Researchers Found Issue with Bitcoin Wallets Leading to Double Transactions

ZenGo is a newly formed crypto wallet company that has created quite the ruckus for crypto wallet users. Their research team, during research that they were conducting, found a major vulnerability in several crypto wallets that could potentially lead to double transactions when exploited. The main names that came out in this research were Edge, Breadwallet (BRD), and Ledger Live. However, the list could contain a lot more names as well.

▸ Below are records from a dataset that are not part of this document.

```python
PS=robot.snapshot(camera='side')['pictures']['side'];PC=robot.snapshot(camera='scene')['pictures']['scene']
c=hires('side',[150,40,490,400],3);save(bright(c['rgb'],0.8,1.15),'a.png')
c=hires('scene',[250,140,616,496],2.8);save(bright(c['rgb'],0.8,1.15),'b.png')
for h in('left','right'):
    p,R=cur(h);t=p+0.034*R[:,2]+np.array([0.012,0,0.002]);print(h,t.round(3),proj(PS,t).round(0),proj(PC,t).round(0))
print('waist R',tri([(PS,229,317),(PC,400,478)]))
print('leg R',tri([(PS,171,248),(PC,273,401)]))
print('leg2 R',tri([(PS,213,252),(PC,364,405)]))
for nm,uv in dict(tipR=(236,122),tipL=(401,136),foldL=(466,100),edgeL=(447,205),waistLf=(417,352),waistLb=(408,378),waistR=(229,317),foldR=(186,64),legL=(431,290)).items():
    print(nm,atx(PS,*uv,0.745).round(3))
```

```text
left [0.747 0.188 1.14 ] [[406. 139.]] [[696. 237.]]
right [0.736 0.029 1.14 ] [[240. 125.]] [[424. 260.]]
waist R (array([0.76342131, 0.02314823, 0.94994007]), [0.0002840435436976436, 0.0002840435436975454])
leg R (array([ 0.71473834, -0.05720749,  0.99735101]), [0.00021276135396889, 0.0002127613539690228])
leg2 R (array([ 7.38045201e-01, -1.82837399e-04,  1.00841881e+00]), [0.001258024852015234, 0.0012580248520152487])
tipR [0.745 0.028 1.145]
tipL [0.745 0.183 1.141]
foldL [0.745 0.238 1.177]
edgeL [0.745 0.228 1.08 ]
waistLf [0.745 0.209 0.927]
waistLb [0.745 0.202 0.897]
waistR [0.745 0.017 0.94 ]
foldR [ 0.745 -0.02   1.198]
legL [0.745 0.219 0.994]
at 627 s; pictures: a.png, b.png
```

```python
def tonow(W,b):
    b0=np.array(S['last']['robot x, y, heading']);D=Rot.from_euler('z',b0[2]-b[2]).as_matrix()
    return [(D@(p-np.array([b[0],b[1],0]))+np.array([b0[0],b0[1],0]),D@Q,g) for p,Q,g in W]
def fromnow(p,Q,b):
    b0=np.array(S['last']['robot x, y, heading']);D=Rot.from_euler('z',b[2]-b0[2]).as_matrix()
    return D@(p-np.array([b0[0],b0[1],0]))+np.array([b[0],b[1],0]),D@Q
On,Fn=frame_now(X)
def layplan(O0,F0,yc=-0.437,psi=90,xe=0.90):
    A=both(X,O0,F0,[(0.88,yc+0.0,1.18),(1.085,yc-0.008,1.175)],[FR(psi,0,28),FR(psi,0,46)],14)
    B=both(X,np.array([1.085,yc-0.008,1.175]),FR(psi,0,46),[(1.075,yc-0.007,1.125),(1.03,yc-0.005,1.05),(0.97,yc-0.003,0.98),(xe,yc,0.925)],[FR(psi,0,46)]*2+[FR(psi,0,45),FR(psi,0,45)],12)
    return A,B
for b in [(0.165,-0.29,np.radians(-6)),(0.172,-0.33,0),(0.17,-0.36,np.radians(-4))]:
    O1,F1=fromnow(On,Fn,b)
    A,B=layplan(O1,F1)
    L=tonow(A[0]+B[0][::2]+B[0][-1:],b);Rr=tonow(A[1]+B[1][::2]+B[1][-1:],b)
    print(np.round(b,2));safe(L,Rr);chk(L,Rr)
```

ZenGo is an Israeli firm that has recently started providing crypto wallet services to users. It called the bug BigSpender, aptly named for the fact that the hacker using it could cause a wallet to double-spend during a transaction. Once the bug is in place, the hacker can also prevent the wallet owner from making any more transactions, ever! The bug uses the replace-by-fee (RBF) function in Bitcoin which is put in as a failsafe for transactions. It lets the user use a higher fee transaction to replace one that is not confirmed.

Ouriel Ohayon, the chief executive for ZenGo said, “[BigSpender] can lead to substantial financial losses and in some cases to make the victim’s wallet totally unusable with no way for the victim to protect themselves, so this can be seen as a high severity attack.”

Bitcoin may be the most popular cryptocurrency, but it is certainly not without its own set of problems. Another widely acknowledged and criticized problem is the time-locked transactions which had its own set of complications and risks. The RBF function was a way for people holding Bitcoin to get relief from slow transaction confirmations by paying a premium.

RBF has not had any popularity with any bitcoin wallets due to the way it functions and the potential underlying problems. This has always been the case, even though the functionality is part of the core bitcoin protocol. One of the researchers from ZenGo who goes by the pseudonym of 0xB10C commented on the matter saying, “ZenGo shows that a user can be tricked into thinking he is receiving bitcoin when he is not. I believe this to be novel. I’ve at least not heard about it before.”

As part of the research, ZenGo decided to analyze nine different crypto wallets. This included Trust Wallet, Ledger Live, Edge, Exodus, Coinbase, Bread, Blockchain, Atomic Wallet, and Blockstream Green. Out of these, the three mentioned above were found to be carrying the vulnerability leading to double transactions.

ZenGo’s CEO said on the matter, “We have not tested all the wallets, but it could be that if three of the largest are implicated, more out there are, too.” If his words are to be held as true, it could mean a lot of problems for the crypto wallets in general. ZenGo did inform all the firms they found vulnerable about the issue and provided a 90-day deadline to fix the problem. ZenGo received bounties from both BRD and Ledger who also released the updates they may to their code to address the vulnerability.

The architect of RBF, Peter Todd, who is also a bitcoin developer, said that the hack uses a known vulnerability that can be found in certain wallets and the way they treat their transactions.

Here is how the hack takes place: The victim receives funds from the hacker, the amount for which is almost negligible and can be ignored and not get any confirmation. While this happens, the hacker cancels this transaction. However, the small change in the amount does show on the receiver’s account and the user may think that the transaction has already happened.

This creates a discrepancy between the stated and real balance in the user’s bitcoin account. The hacker can exploit this difference to make people pay for services that they want. The only expense on the hacker’s wallet is a minuscule payment for the transaction. Technically speaking this fault lies only in the way the app works i.e. its UX and UI.

ZenGo researchers define double-spend as a scenario where a user is tricked by a hacker into making a transaction while also controlling their account. The CTO of Casa, a custody startup, Jameson Lopp said, “You have to decide what is the definition of a double-spend. Most people that aren’t trolls would say that a double-spend is when you have a confirmed transaction that is somehow invalidated and spent with a different confirmed transaction.”

In its very nature, the attack’s primary source of entry is the way a wallet is designed. Those with the vulnerability built into their systems can be hacked without any problem whatsoever! The cleverest part about it is that the hack is not attacking the bitcoin code in any way. It is simply exploiting a shortcoming that is already present in the bitcoin transaction atmosphere.

The irony is not lost when you see that the purpose of creating a blockchain, according to Satoshi’s white paper, was to eliminate this specific problem in the first place.